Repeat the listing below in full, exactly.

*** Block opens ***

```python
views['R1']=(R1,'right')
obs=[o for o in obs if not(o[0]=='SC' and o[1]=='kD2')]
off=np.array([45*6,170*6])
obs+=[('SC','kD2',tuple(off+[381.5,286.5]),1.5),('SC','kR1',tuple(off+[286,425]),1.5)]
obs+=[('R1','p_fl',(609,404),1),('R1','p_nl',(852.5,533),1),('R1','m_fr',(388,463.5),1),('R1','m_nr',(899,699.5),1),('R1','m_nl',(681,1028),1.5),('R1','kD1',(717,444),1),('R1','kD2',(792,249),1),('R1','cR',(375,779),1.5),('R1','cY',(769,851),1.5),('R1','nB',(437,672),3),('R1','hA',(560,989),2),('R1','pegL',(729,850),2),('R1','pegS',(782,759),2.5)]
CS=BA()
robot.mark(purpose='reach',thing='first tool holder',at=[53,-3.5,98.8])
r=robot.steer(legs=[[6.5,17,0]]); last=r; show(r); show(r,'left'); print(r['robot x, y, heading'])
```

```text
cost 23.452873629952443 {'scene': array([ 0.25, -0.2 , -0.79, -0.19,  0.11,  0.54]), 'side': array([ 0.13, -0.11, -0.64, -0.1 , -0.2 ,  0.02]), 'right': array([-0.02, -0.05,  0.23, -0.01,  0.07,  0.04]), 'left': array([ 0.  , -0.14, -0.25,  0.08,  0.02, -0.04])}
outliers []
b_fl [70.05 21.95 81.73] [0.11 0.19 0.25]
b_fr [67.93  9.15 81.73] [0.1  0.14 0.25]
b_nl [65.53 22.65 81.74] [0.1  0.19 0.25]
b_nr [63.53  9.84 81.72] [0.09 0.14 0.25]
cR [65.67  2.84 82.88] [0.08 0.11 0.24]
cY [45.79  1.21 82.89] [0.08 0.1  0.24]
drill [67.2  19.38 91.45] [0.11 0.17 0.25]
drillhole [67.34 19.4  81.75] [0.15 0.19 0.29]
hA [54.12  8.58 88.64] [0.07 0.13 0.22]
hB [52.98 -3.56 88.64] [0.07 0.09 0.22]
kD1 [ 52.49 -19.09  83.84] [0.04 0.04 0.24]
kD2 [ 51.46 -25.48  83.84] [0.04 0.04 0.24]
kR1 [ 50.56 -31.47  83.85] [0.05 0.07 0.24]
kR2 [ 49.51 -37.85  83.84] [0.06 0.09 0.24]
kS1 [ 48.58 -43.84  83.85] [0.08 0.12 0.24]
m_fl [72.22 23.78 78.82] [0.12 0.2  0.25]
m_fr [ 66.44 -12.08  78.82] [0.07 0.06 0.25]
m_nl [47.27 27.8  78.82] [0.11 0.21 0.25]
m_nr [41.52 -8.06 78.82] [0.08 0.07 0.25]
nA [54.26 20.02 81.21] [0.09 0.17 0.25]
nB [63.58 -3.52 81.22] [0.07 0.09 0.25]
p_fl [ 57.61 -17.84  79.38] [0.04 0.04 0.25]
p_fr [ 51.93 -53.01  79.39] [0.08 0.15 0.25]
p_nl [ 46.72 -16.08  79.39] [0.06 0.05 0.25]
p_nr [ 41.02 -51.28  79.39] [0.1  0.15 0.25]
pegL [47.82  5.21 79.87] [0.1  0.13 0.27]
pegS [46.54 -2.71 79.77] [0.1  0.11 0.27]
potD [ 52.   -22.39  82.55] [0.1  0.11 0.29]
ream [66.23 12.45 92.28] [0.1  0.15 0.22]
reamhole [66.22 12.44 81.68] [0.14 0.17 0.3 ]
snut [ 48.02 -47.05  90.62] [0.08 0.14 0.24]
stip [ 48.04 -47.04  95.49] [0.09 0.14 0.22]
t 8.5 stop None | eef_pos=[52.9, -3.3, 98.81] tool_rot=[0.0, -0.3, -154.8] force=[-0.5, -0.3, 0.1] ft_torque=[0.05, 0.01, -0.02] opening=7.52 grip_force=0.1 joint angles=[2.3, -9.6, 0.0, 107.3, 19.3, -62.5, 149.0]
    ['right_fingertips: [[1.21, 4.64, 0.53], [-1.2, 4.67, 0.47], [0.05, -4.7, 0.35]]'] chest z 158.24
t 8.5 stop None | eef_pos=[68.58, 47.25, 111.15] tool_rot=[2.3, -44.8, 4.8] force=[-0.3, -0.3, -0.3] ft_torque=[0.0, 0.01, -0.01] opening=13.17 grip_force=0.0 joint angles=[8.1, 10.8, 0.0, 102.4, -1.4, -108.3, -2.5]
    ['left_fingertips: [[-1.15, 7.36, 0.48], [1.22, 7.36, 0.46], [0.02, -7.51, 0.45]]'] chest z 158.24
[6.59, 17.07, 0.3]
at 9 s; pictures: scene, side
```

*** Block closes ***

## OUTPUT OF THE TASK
```python
views['R1']=(R1,'right')
obs=[o for o in obs if not(o[0]=='SC' and o[1]=='kD2')]
off=np.array([45*6,170*6])
obs+=[('SC','kD2',tuple(off+[381.5,286.5]),1.5),('SC','kR1',tuple(off+[286,425]),1.5)]
obs+=[('R1','p_fl',(609,404),1),('R1','p_nl',(852.5,533),1),('R1','m_fr',(388,463.5),1),('R1','m_nr',(899,699.5),1),('R1','m_nl',(681,1028),1.5),('R1','kD1',(717,444),1),('R1','kD2',(792,249),1),('R1','cR',(375,779),1.5),('R1','cY',(769,851),1.5),('R1','nB',(437,672),3),('R1','hA',(560,989),2),('R1','pegL',(729,850),2),('R1','pegS',(782,759),2.5)]
CS=BA()
robot.mark(purpose='reach',thing='first tool holder',at=[53,-3.5,98.8])
r=robot.steer(legs=[[6.5,17,0]]); last=r; show(r); show(r,'left'); print(r['robot x, y, heading'])
```

```text
cost 23.452873629952443 {'scene': array([ 0.25, -0.2 , -0.79, -0.19,  0.11,  0.54]), 'side': array([ 0.13, -0.11, -0.64, -0.1 , -0.2 ,  0.02]), 'right': array([-0.02, -0.05,  0.23, -0.01,  0.07,  0.04]), 'left': array([ 0.  , -0.14, -0.25,  0.08,  0.02, -0.04])}
outliers []
b_fl [70.05 21.95 81.73] [0.11 0.19 0.25]
b_fr [67.93  9.15 81.73] [0.1  0.14 0.25]
b_nl [65.53 22.65 81.74] [0.1  0.19 0.25]
b_nr [63.53  9.84 81.72] [0.09 0.14 0.25]
cR [65.67  2.84 82.88] [0.08 0.11 0.24]
cY [45.79  1.21 82.89] [0.08 0.1  0.24]
drill [67.2  19.38 91.45] [0.11 0.17 0.25]
drillhole [67.34 19.4  81.75] [0.15 0.19 0.29]
hA [54.12  8.58 88.64] [0.07 0.13 0.22]
hB [52.98 -3.56 88.64] [0.07 0.09 0.22]
kD1 [ 52.49 -19.09  83.84] [0.04 0.04 0.24]
kD2 [ 51.46 -25.48  83.84] [0.04 0.04 0.24]
kR1 [ 50.56 -31.47  83.85] [0.05 0.07 0.24]
kR2 [ 49.51 -37.85  83.84] [0.06 0.09 0.24]
kS1 [ 48.58 -43.84  83.85] [0.08 0.12 0.24]
m_fl [72.22 23.78 78.82] [0.12 0.2  0.25]
m_fr [ 66.44 -12.08  78.82] [0.07 0.06 0.25]
m_nl [47.27 27.8  78.82] [0.11 0.21 0.25]
m_nr [41.52 -8.06 78.82] [0.08 0.07 0.25]
nA [54.26 20.02 81.21] [0.09 0.17 0.25]
nB [63.58 -3.52 81.22] [0.07 0.09 0.25]
p_fl [ 57.61 -17.84  79.38] [0.04 0.04 0.25]
p_fr [ 51.93 -53.01  79.39] [0.08 0.15 0.25]
p_nl [ 46.72 -16.08  79.39] [0.06 0.05 0.25]
p_nr [ 41.02 -51.28  79.39] [0.1  0.15 0.25]
pegL [47.82  5.21 79.87] [0.1  0.13 0.27]
pegS [46.54 -2.71 79.77] [0.1  0.11 0.27]
potD [ 52.   -22.39  82.55] [0.1  0.11 0.29]
ream [66.23 12.45 92.28] [0.1  0.15 0.22]
reamhole [66.22 12.44 81.68] [0.14 0.17 0.3 ]
snut [ 48.02 -47.05  90.62] [0.08 0.14 0.24]
stip [ 48.04 -47.04  95.49] [0.09 0.14 0.22]
t 8.5 stop None | eef_pos=[52.9, -3.3, 98.81] tool_rot=[0.0, -0.3, -154.8] force=[-0.5, -0.3, 0.1] ft_torque=[0.05, 0.01, -0.02] opening=7.52 grip_force=0.1 joint angles=[2.3, -9.6, 0.0, 107.3, 19.3, -62.5, 149.0]
    ['right_fingertips: [[1.21, 4.64, 0.53], [-1.2, 4.67, 0.47], [0.05, -4.7, 0.35]]'] chest z 158.24
t 8.5 stop None | eef_pos=[68.58, 47.25, 111.15] tool_rot=[2.3, -44.8, 4.8] force=[-0.3, -0.3, -0.3] ft_torque=[0.0, 0.01, -0.01] opening=13.17 grip_force=0.0 joint angles=[8.1, 10.8, 0.0, 102.4, -1.4, -108.3, -2.5]
    ['left_fingertips: [[-1.15, 7.36, 0.48], [1.22, 7.36, 0.46], [0.02, -7.51, 0.45]]'] chest z 158.24
[6.59, 17.07, 0.3]
at 9 s; pictures: scene, side
```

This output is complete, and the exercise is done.